Jake O'Kane: There won't be a united Ireland until there is a united Northern Ireland wishing that to happen

Sinn Fein leader Mary Lou McDonald upon learning she'd been elected following the Irish General Election count last Sunday. Picture by Niall Carson/PA Wire
Jake O'Kane

IMAGINE for one second you opened this paper to read that a 25-year-old man had been found dead in a toilet in Belfast and authorities suspected the cause was the coronavirus. There would be an immediate outcry, calling for those in authority to do everything necessary to protect the public.

Last week, a 25-year-old man did die in a toilet in Belfast. His death was not widely covered in the media, although this paper commendably carried the story on its front page at the weekend. The reason for public indifference is simple: the young man who died was a drug user who is believed to have overdosed.

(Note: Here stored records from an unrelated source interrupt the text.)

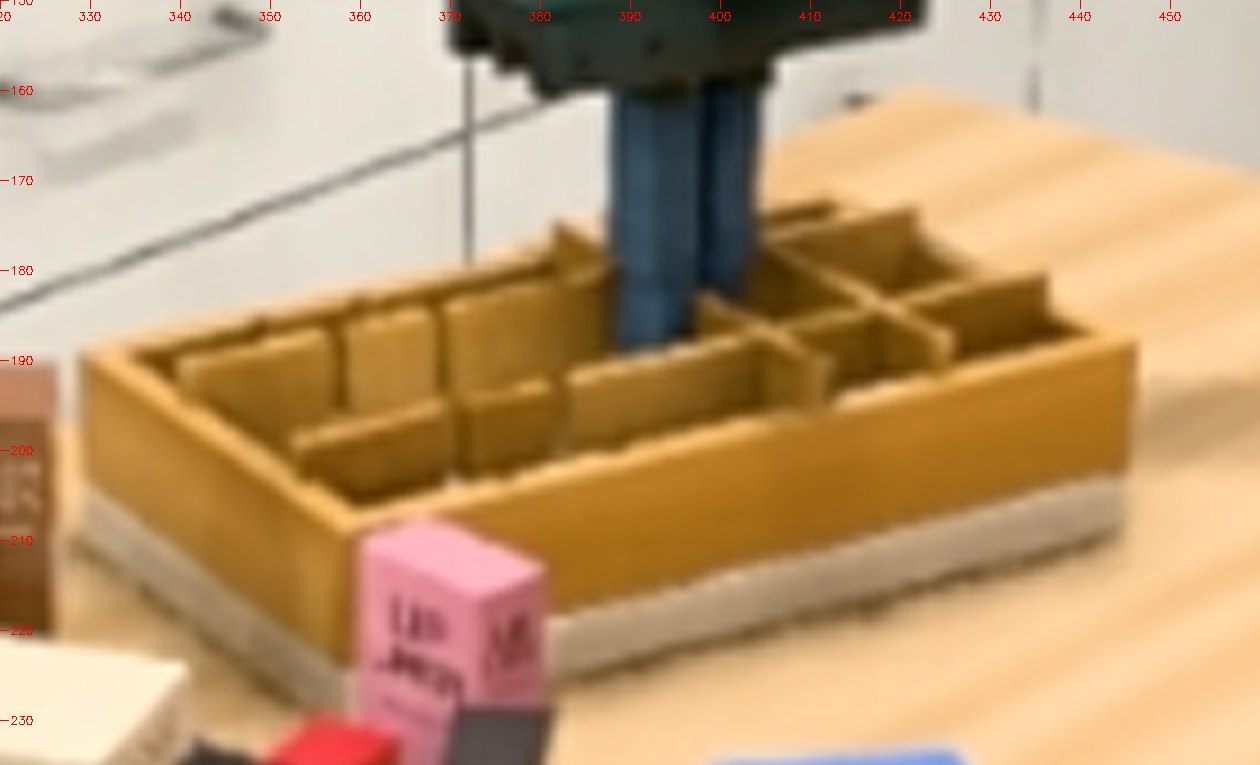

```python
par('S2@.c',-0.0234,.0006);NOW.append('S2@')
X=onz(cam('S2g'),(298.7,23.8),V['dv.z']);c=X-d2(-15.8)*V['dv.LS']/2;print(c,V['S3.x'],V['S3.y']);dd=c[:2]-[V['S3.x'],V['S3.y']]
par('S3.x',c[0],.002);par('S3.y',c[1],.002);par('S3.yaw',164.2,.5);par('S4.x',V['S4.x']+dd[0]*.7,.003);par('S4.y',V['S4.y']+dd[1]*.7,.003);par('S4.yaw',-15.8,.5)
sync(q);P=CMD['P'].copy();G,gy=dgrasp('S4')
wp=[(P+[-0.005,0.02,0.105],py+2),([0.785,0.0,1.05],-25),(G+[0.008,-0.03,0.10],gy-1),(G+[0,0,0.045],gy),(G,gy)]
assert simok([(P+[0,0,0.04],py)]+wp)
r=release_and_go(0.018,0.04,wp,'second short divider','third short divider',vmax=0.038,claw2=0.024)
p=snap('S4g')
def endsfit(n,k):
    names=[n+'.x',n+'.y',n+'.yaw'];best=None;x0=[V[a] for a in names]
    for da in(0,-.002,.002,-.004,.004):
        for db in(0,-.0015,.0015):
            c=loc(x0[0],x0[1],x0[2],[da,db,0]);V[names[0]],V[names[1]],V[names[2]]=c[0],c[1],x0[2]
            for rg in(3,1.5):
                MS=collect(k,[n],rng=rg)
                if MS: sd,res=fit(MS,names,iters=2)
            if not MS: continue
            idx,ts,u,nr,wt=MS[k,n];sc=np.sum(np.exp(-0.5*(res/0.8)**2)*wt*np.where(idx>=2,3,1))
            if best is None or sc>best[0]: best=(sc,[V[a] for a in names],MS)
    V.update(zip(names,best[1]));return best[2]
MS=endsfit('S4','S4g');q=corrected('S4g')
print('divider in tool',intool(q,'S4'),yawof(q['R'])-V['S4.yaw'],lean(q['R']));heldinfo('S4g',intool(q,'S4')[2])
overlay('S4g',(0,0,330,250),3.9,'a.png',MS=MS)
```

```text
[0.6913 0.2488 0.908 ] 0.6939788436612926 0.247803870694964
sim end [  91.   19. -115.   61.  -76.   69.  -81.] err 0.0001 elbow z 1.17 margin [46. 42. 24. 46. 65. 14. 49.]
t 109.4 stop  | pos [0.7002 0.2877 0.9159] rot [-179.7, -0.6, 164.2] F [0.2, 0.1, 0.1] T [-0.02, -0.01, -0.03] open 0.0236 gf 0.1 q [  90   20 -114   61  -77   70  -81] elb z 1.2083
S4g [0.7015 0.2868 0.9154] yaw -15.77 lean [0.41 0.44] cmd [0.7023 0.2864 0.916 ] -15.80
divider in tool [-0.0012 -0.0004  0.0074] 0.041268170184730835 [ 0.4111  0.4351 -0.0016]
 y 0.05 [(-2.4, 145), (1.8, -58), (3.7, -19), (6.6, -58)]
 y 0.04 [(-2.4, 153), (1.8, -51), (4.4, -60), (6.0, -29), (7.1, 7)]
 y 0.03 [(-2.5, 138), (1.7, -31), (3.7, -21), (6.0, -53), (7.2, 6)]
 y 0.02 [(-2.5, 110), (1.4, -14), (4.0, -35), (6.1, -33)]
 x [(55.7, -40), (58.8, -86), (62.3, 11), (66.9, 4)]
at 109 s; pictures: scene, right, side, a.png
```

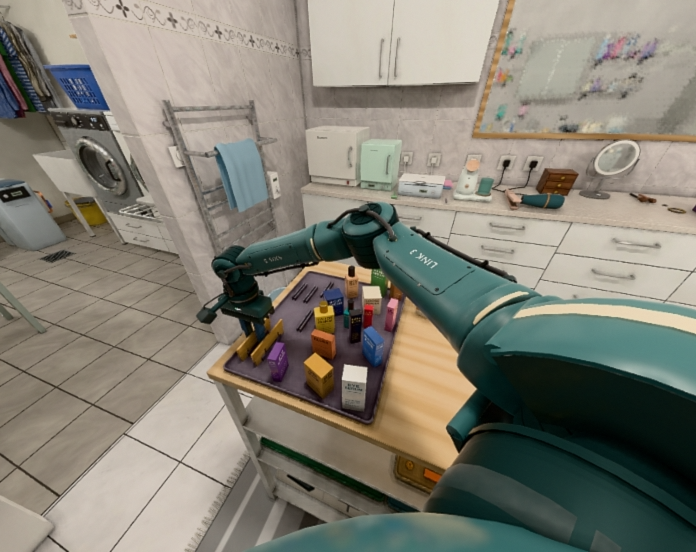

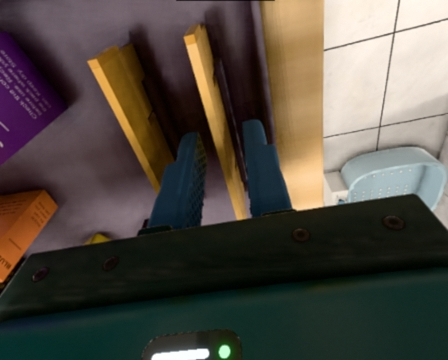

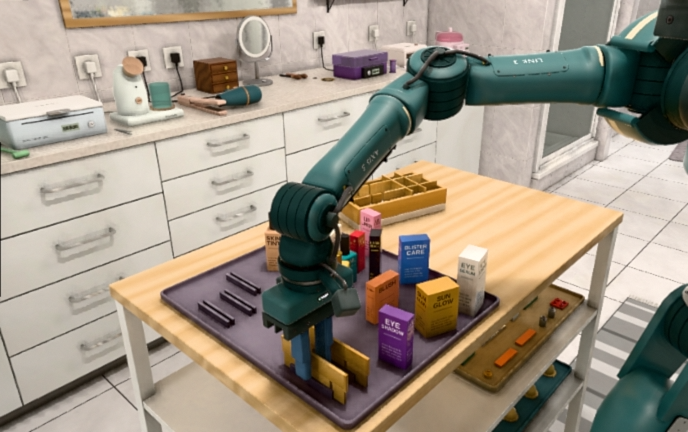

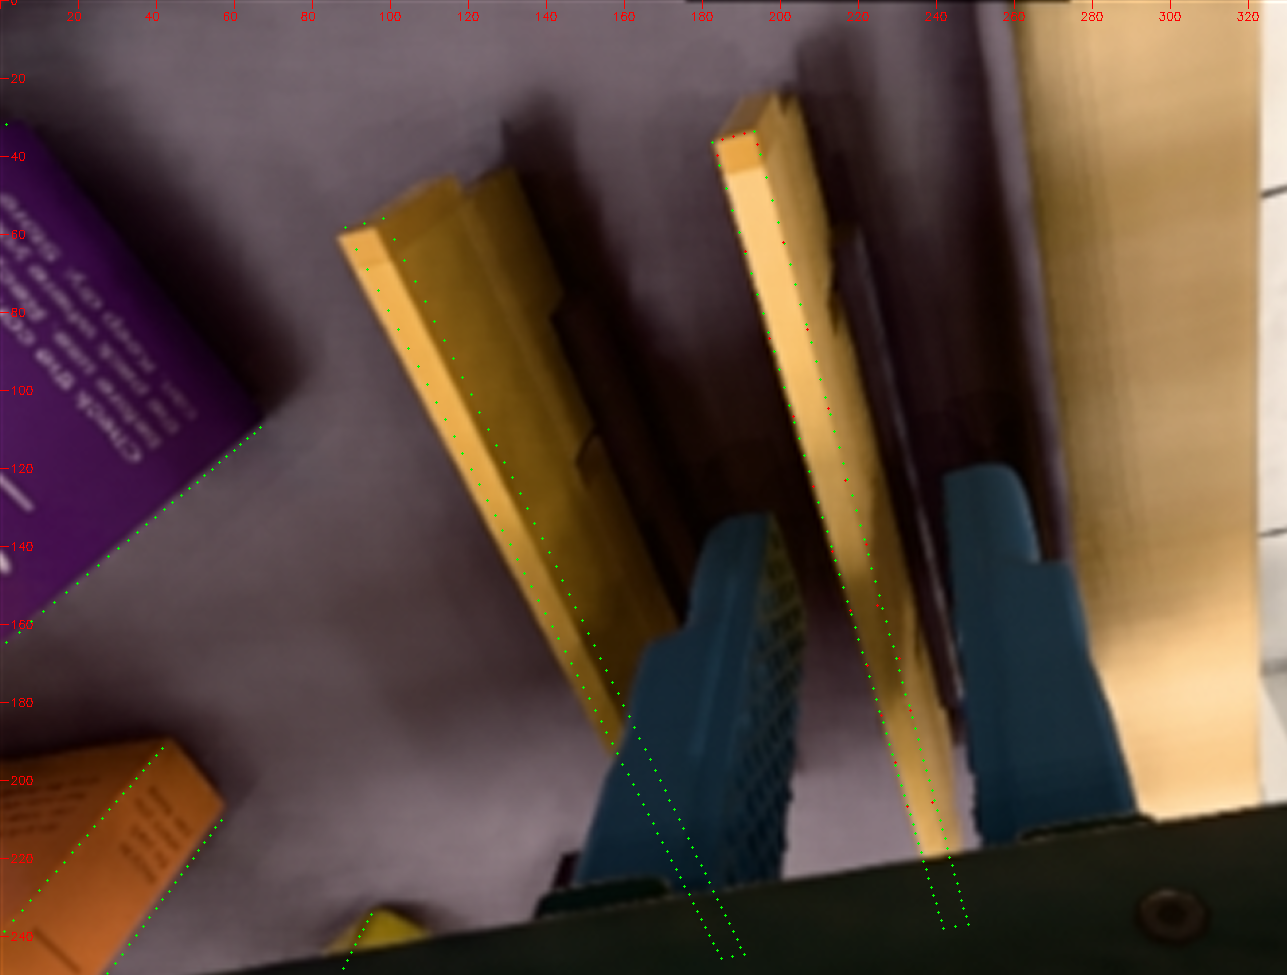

In November 2019, I wrote in this column about the scourge of heroin addiction and the horrific rise in overdose victims. I suggested the adoption of 'safe consumption rooms' which operate across Europe, which dramatically reduce deaths due to overdose and facilitate opportunities for addicts to enter rehab and recovery.

One other lifesaving aid would be if Naloxone – an effective antidote to opioid overdose – was routinely carried by our emergency services. DUP councillor Guy Spence is leading a campaign for our police to be equipped with this life-saving drug and rightly asks: "If police can carry guns, why can't they carry Naloxone?" I applaud his efforts and pray our new Chief Constable follows the example of police in Wales, who this month began training 12 officers to administer Naloxone via a nasal spray.

Nobody in Northern Ireland in 2020 need die due to overdose – we have the answer.

:: HISTORIC wins by Sinn Féin place them, for the first time, on equal footing with the old establishment parties of Fine Gael and Fianna Fáil. Their unexpected upsurge gave them 37 seats in the Dail, only one behind Fianna Fáil and ahead of Fine Gael.

Before this election, few would have dreamed Micheál Martin would change his virulent and vocal opposition to any pact with Sinn Féin, which he described as 'a matter of principle'.

Once it became clear Sinn Féin had achieved an historic result and realising that his last chance of becoming Taoiseach lay in a pact with Mary Lou, Martin's language suddenly softened. Even before the final result was announced, the Fianna Fáil leader said that as a democrat, he would have to listen to what the electorate had said. How convenient.

Not that the Sinn Féin leadership will be worried if a pact proves impossible. If forced into another election, they will welcome the opportunity to remedy their uncharacteristic electoral mistake of not standing enough candidates.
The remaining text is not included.